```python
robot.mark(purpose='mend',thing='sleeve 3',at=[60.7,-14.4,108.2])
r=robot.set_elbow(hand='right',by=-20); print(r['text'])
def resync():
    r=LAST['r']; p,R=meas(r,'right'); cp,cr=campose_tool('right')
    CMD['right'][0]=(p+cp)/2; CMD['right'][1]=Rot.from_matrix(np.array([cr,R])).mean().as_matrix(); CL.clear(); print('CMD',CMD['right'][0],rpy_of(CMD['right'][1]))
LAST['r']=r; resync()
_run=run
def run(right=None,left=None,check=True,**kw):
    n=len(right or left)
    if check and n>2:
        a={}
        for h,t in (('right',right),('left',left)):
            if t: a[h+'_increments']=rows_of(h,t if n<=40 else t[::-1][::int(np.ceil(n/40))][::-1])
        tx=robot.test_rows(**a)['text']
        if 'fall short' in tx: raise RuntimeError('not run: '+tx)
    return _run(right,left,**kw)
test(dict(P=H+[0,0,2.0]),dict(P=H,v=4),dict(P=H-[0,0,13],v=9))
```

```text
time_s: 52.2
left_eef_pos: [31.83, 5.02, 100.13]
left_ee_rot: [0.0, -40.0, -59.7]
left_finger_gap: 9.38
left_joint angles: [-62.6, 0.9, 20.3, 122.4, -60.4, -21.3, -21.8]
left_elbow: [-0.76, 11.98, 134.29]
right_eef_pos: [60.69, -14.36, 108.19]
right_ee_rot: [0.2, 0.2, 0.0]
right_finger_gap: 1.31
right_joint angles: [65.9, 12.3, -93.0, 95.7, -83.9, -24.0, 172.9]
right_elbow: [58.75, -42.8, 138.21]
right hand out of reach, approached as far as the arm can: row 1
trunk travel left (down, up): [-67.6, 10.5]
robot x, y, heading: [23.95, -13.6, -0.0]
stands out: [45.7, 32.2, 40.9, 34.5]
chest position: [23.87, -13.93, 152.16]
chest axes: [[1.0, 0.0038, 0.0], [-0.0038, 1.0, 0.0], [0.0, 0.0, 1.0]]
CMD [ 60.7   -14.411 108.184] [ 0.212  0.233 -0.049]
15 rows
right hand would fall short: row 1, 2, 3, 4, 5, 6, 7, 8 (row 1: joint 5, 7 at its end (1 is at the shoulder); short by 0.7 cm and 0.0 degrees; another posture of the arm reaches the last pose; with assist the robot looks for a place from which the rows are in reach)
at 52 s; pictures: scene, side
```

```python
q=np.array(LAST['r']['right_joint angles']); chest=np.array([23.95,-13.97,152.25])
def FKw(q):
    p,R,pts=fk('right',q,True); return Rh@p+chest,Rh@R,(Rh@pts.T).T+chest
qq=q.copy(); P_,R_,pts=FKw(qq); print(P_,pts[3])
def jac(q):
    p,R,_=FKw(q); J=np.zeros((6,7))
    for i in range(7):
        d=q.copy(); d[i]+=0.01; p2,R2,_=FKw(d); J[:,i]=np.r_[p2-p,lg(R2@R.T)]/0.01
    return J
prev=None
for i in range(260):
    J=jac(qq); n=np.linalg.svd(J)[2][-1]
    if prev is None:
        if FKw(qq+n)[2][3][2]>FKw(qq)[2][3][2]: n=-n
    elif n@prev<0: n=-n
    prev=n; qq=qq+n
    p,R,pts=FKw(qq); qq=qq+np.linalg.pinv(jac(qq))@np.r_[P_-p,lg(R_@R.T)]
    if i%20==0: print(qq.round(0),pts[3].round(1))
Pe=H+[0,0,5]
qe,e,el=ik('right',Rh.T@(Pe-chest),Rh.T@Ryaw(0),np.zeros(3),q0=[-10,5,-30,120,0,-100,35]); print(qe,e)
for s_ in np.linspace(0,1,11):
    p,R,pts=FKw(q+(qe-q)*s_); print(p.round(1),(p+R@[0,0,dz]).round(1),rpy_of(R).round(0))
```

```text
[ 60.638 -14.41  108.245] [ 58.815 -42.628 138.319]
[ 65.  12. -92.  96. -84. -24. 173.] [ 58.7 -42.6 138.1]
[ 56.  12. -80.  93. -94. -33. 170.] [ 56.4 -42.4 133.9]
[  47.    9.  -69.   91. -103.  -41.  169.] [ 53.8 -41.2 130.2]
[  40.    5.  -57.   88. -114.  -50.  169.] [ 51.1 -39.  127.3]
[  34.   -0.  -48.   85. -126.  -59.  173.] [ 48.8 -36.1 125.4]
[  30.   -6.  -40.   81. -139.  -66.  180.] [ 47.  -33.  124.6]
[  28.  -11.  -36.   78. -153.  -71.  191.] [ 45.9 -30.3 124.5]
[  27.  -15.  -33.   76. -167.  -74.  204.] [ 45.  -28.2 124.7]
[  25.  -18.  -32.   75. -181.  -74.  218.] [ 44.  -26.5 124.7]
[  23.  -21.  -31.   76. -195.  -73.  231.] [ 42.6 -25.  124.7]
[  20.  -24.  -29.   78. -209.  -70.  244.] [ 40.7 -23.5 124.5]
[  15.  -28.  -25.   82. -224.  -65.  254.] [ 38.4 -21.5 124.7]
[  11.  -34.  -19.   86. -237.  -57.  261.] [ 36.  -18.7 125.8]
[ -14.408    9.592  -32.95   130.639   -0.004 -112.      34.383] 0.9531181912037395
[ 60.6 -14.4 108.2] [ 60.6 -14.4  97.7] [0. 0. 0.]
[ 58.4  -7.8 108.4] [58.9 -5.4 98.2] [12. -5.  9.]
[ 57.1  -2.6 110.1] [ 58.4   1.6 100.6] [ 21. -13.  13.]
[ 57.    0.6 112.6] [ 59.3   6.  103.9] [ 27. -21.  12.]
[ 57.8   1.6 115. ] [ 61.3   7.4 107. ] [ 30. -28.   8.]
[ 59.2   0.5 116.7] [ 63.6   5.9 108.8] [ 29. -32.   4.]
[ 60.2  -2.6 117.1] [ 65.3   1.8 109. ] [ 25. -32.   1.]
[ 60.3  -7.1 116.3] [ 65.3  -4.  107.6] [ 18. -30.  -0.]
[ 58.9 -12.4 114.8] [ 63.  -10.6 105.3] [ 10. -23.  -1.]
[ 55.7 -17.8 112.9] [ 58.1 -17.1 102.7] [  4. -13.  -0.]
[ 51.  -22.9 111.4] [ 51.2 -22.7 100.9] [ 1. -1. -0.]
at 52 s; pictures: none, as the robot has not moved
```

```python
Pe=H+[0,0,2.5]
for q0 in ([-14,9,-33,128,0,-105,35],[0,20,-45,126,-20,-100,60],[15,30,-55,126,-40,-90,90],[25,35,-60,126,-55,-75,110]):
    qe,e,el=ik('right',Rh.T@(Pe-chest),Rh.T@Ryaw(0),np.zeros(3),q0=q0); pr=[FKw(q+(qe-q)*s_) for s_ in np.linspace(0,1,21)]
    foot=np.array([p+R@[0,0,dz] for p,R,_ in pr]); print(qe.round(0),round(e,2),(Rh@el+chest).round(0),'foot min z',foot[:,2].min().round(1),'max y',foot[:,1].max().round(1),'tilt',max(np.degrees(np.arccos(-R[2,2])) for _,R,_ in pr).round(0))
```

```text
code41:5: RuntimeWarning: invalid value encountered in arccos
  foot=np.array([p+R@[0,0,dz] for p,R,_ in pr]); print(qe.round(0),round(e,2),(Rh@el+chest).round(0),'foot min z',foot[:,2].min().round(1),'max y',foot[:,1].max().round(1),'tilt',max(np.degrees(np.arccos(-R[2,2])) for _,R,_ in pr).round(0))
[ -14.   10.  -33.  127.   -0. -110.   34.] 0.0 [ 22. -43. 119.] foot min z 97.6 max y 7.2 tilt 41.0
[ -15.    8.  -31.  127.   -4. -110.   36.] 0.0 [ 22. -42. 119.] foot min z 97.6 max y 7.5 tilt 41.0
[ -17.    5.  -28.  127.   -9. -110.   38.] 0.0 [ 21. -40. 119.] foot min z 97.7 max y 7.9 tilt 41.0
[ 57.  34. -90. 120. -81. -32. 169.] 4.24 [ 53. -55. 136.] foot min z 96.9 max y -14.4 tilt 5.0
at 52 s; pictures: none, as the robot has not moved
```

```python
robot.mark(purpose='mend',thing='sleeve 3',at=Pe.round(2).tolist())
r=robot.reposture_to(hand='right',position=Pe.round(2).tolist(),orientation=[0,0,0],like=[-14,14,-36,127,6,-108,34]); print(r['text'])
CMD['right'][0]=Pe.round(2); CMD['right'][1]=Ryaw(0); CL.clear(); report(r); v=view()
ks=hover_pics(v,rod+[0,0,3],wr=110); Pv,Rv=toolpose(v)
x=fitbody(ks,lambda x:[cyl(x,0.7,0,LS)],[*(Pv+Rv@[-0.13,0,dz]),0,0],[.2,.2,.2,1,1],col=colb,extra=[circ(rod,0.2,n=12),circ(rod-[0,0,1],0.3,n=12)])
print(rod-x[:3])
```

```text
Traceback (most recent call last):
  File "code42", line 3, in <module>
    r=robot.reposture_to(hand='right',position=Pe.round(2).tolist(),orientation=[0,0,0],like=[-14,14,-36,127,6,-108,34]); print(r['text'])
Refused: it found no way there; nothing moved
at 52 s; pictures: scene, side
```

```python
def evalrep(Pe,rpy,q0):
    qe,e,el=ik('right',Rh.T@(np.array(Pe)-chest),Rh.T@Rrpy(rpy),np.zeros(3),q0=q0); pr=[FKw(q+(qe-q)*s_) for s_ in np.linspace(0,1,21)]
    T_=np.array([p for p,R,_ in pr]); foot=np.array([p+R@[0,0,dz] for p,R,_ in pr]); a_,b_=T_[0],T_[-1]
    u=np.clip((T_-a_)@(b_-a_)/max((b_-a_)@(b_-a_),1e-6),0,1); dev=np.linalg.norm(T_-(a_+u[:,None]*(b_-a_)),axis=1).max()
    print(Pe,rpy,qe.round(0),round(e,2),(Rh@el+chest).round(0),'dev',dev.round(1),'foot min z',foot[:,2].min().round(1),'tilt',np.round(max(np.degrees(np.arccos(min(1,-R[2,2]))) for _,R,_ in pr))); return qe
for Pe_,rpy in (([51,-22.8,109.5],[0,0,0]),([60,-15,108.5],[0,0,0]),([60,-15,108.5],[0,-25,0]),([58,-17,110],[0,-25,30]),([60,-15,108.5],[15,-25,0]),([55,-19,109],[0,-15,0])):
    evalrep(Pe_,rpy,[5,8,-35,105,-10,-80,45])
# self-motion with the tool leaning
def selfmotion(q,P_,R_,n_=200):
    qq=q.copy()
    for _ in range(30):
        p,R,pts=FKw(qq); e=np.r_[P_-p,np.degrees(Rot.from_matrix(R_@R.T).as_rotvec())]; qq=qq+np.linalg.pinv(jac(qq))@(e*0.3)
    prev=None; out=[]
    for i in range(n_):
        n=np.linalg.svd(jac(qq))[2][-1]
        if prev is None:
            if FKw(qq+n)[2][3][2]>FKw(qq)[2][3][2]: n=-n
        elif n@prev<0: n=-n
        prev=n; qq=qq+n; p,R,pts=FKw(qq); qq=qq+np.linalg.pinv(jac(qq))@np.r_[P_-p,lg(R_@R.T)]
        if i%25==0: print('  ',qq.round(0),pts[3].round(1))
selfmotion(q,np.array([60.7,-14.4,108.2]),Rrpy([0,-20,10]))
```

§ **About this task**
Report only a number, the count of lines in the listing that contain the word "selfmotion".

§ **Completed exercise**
2